As usual, there will be five problems on the contest and two hours to solve them. I advice you to read all the problems' statements attentively. Also check all your solutions for correctness even if they passed all the pretests. Verdict Pretests passed doesn't mean that the solution is completely correct!
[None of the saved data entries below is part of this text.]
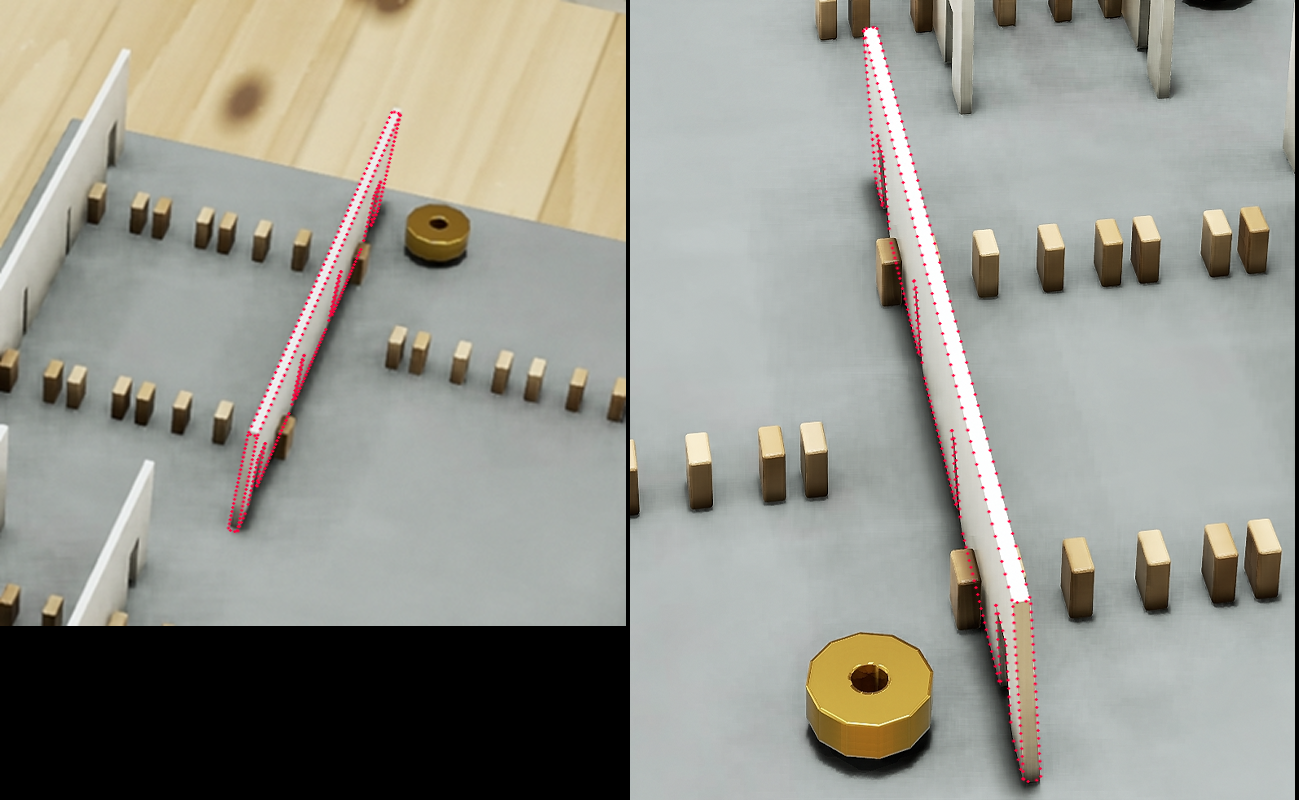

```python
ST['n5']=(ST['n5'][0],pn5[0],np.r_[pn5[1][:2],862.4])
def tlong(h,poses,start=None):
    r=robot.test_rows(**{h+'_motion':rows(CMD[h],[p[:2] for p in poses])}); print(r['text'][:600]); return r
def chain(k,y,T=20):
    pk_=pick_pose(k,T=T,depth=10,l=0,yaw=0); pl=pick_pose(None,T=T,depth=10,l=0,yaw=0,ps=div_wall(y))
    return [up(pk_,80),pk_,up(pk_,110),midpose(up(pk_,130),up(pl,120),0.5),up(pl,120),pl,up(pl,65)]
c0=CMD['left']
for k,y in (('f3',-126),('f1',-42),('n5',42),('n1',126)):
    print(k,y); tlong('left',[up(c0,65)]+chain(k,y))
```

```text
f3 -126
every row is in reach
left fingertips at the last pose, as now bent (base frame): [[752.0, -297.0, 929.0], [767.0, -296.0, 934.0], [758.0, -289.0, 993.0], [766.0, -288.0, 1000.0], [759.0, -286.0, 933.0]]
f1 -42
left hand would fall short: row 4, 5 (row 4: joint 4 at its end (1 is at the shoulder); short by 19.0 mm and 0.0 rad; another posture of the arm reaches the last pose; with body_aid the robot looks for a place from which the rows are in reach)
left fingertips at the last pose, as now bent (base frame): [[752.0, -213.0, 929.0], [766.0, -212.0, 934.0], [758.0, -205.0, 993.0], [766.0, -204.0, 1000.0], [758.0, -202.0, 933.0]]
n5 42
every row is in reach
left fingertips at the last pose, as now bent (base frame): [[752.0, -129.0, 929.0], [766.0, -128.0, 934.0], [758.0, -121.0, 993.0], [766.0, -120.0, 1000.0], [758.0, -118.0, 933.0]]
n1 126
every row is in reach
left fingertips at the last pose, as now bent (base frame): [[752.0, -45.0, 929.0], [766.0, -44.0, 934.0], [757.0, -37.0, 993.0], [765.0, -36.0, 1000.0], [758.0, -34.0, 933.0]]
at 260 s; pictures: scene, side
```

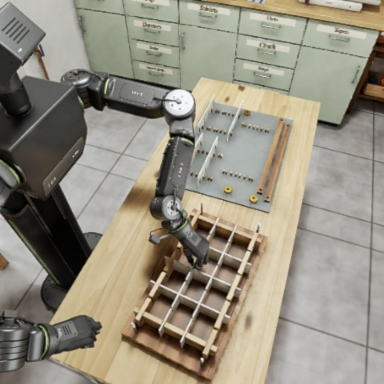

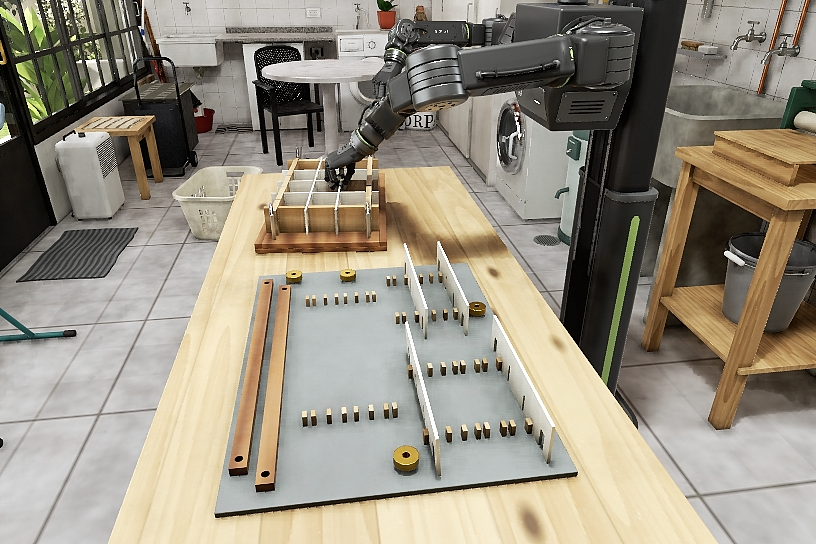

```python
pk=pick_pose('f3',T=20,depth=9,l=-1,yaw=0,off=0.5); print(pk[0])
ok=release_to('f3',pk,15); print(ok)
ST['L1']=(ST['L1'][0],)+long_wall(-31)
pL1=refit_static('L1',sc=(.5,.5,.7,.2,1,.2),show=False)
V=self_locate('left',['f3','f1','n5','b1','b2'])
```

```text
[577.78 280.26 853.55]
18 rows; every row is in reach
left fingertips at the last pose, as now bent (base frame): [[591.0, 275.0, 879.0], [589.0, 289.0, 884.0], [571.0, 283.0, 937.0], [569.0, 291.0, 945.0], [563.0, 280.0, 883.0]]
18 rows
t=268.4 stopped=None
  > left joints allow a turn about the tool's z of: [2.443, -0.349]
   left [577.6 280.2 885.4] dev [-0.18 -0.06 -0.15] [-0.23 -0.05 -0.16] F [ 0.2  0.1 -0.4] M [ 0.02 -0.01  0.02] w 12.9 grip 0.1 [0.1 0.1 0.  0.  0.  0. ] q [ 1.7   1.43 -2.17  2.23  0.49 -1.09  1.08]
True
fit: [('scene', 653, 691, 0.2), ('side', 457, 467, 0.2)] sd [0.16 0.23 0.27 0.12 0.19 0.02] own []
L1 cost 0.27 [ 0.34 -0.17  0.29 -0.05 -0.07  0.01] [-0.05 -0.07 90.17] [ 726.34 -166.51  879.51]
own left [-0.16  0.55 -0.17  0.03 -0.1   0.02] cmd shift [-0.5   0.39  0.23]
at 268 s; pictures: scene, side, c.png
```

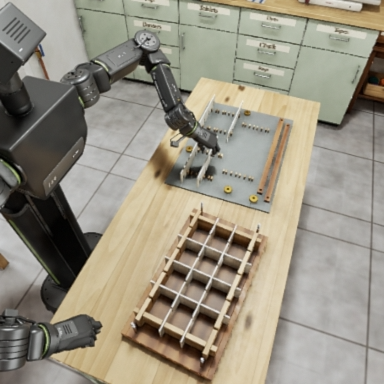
I wish you to enjoy the contest and learn something new solving the problems.

Like in the last time, the problems will be about Anton and his friends.

Great thanks to Alexey Vistyazh (netman) for help in preparing the contest, Vladislav Vishnevsky (Vladik) for testing the round, Dmitry Klebanov (dmitriyklebanov) for reading the statements carefully, and of course, Mike Mirzayanov (MikeMirzayanov) for the great platforms Codeforces and Polygon.

Scoring distribution is 500 — 1000 — 1500 — 2250 — 2500.

UPD. The contest is over, system testing has already started, the editorial will appear soon.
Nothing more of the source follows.